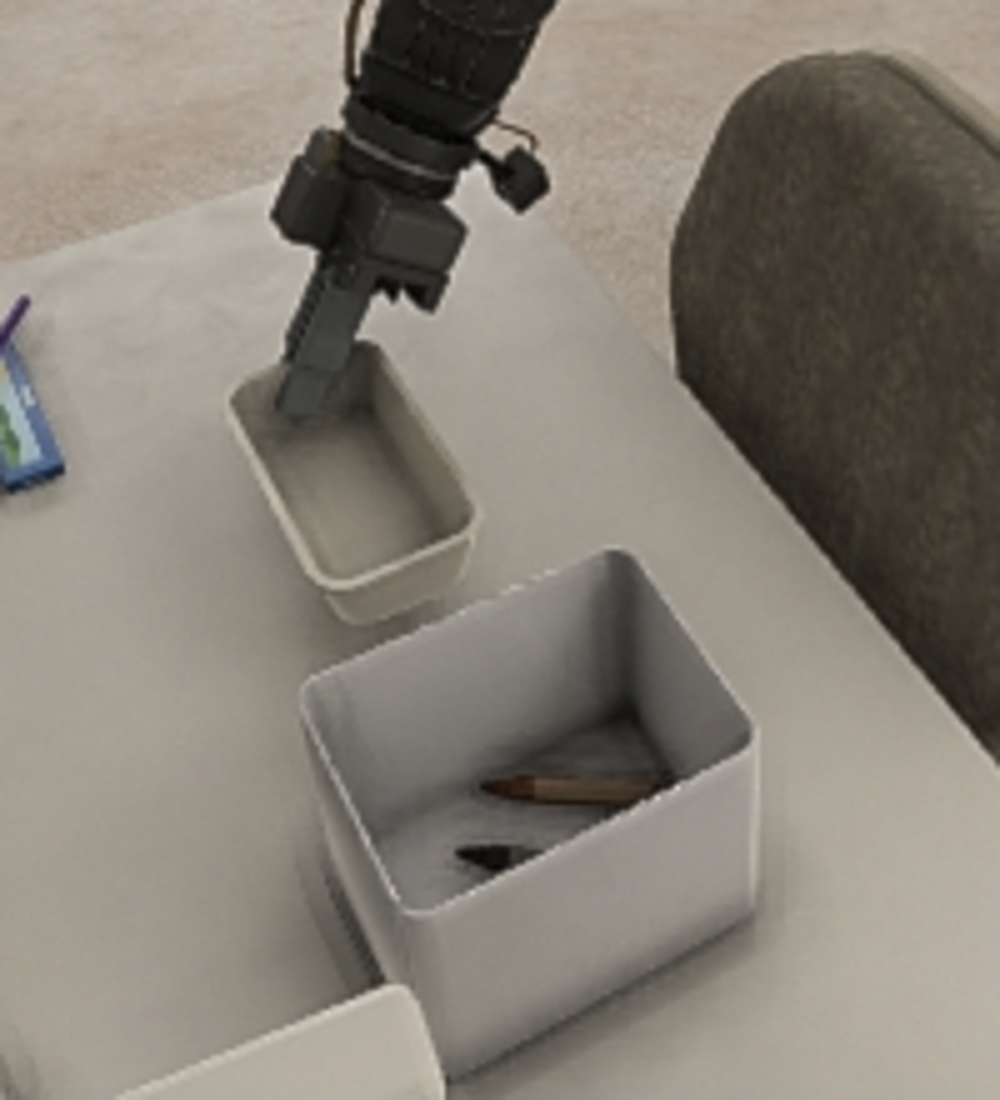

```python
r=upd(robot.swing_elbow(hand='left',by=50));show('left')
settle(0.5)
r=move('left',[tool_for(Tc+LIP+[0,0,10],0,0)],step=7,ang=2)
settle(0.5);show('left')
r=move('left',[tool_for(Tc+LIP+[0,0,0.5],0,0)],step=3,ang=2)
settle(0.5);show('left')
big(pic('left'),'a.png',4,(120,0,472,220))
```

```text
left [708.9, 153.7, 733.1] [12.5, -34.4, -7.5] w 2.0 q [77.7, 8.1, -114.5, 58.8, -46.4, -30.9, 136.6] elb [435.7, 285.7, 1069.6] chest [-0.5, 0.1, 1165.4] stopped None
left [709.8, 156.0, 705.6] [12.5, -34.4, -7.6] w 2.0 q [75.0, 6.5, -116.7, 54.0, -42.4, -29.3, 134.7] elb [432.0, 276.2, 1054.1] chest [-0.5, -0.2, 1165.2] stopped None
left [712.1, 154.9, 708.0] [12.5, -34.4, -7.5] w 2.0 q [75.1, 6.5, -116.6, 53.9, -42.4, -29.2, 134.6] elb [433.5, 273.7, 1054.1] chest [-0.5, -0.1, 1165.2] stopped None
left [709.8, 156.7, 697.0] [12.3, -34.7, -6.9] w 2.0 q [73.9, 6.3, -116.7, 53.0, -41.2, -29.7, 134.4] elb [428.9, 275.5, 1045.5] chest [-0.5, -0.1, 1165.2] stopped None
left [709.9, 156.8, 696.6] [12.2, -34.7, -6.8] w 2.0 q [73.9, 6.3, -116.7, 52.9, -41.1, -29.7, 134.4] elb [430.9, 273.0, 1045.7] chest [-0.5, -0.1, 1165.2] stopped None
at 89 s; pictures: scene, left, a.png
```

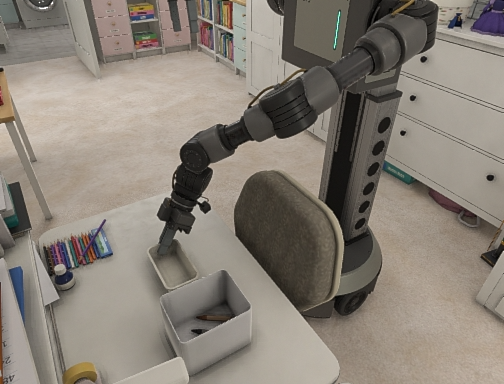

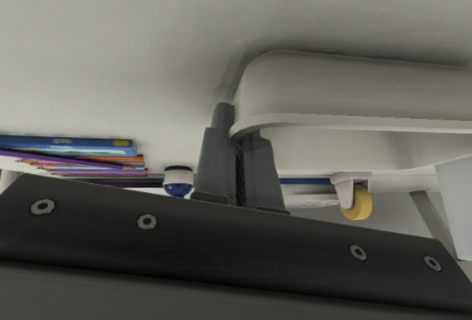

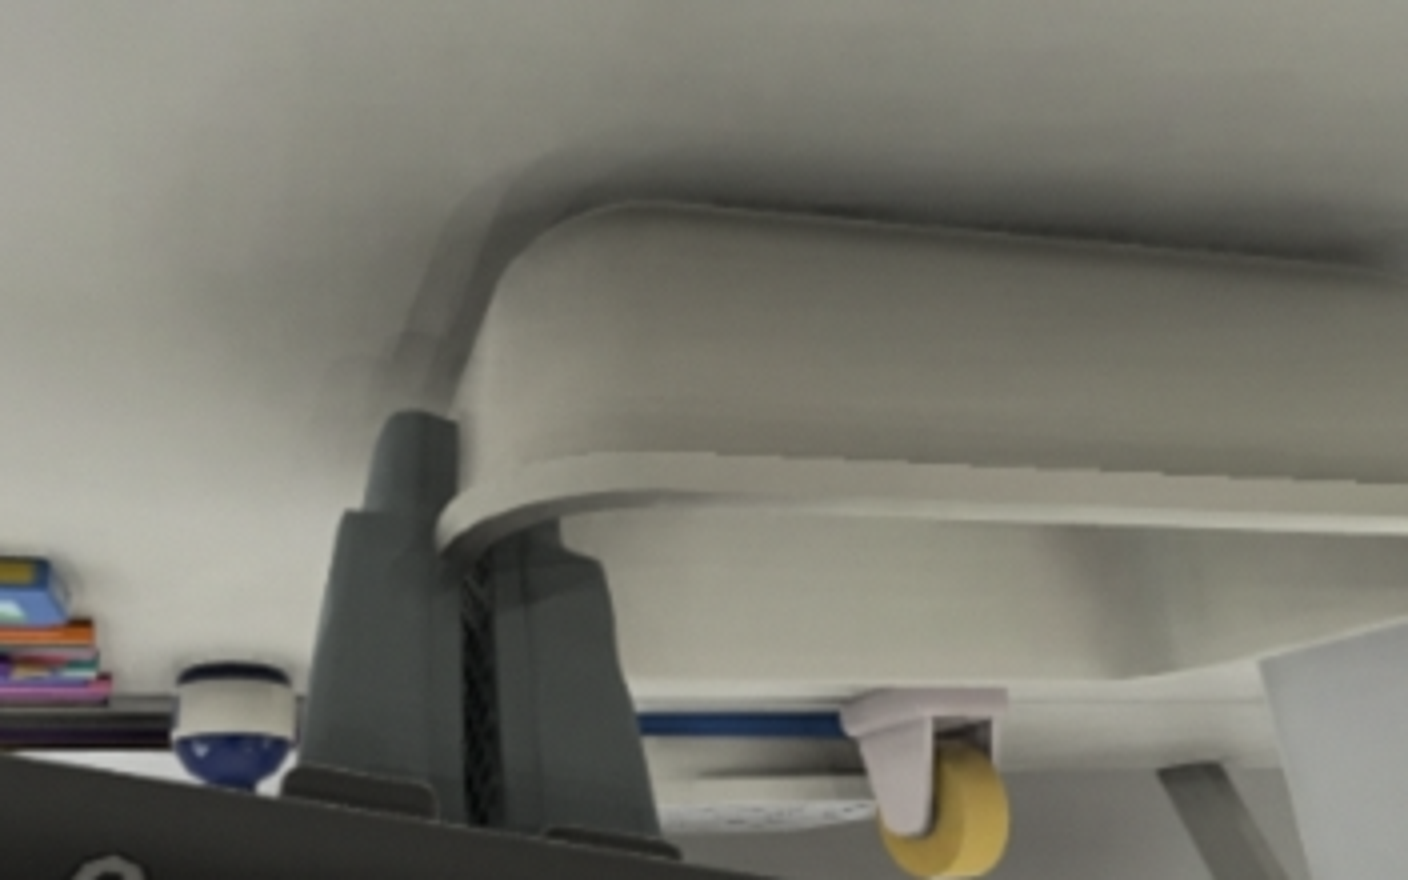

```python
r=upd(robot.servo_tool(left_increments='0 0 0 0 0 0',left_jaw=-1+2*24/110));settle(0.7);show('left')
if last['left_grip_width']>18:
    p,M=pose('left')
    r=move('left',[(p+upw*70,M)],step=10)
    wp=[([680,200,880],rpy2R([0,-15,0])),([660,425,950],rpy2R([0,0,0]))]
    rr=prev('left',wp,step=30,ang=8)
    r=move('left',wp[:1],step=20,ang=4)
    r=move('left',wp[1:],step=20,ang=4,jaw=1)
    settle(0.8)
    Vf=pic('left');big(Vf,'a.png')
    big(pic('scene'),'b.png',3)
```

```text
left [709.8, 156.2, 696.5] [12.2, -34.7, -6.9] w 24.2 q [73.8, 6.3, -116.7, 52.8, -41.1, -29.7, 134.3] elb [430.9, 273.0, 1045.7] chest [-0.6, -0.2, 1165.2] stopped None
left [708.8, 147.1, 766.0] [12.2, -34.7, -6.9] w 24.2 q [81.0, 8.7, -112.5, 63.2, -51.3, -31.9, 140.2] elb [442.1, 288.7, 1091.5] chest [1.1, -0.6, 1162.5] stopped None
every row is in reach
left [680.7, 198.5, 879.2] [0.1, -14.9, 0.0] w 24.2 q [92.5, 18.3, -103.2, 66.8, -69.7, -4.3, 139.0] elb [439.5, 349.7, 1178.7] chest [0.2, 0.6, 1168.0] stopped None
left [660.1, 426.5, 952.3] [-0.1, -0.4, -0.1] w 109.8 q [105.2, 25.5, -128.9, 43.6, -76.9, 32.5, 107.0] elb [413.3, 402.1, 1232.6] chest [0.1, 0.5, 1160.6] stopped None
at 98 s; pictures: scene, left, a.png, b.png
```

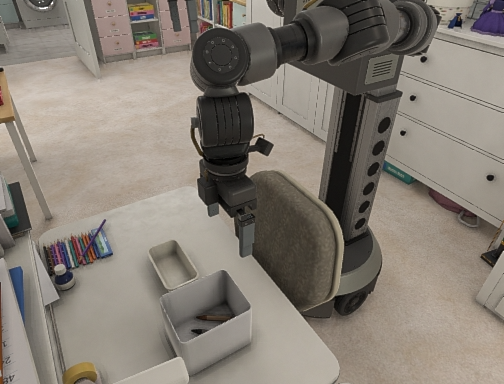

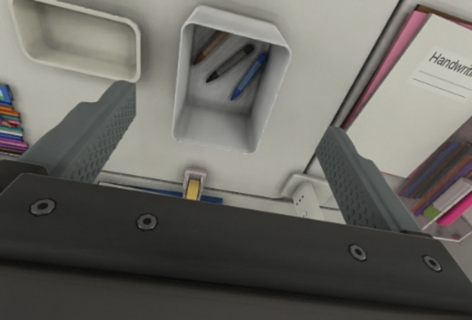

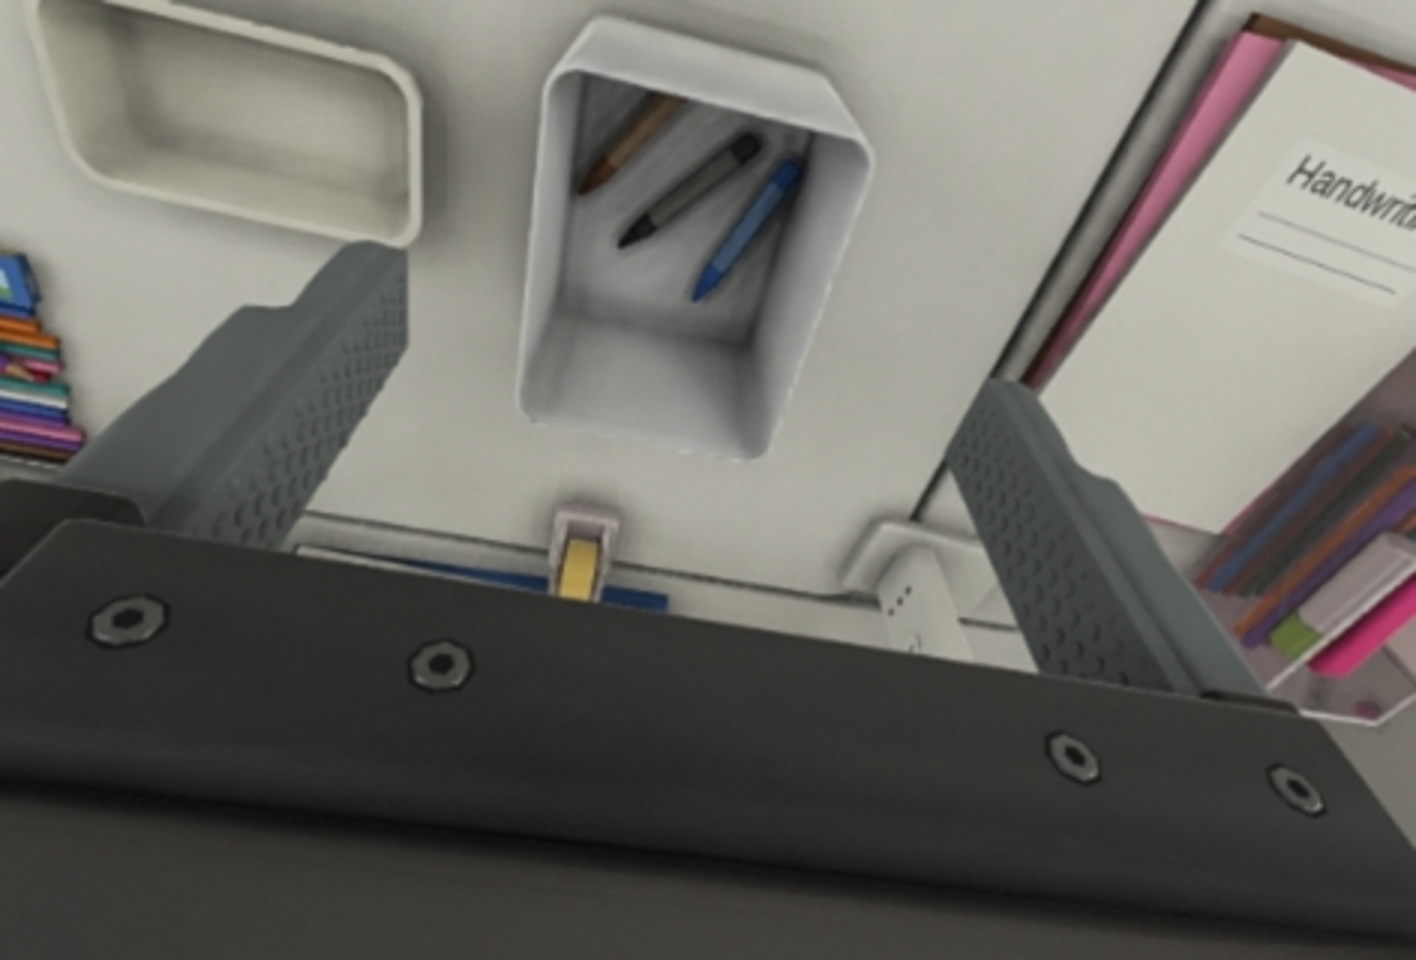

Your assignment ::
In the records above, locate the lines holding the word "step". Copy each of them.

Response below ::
r=move('left',[tool_for(Tc+LIP+[0,0,10],0,0)],step=7,ang=2)
r=move('left',[tool_for(Tc+LIP+[0,0,0.5],0,0)],step=3,ang=2)
    r=move('left',[(p+upw*70,M)],step=10)
    rr=prev('left',wp,step=30,ang=8)
    r=move('left',wp[:1],step=20,ang=4)
    r=move('left',wp[1:],step=20,ang=4,jaw=1)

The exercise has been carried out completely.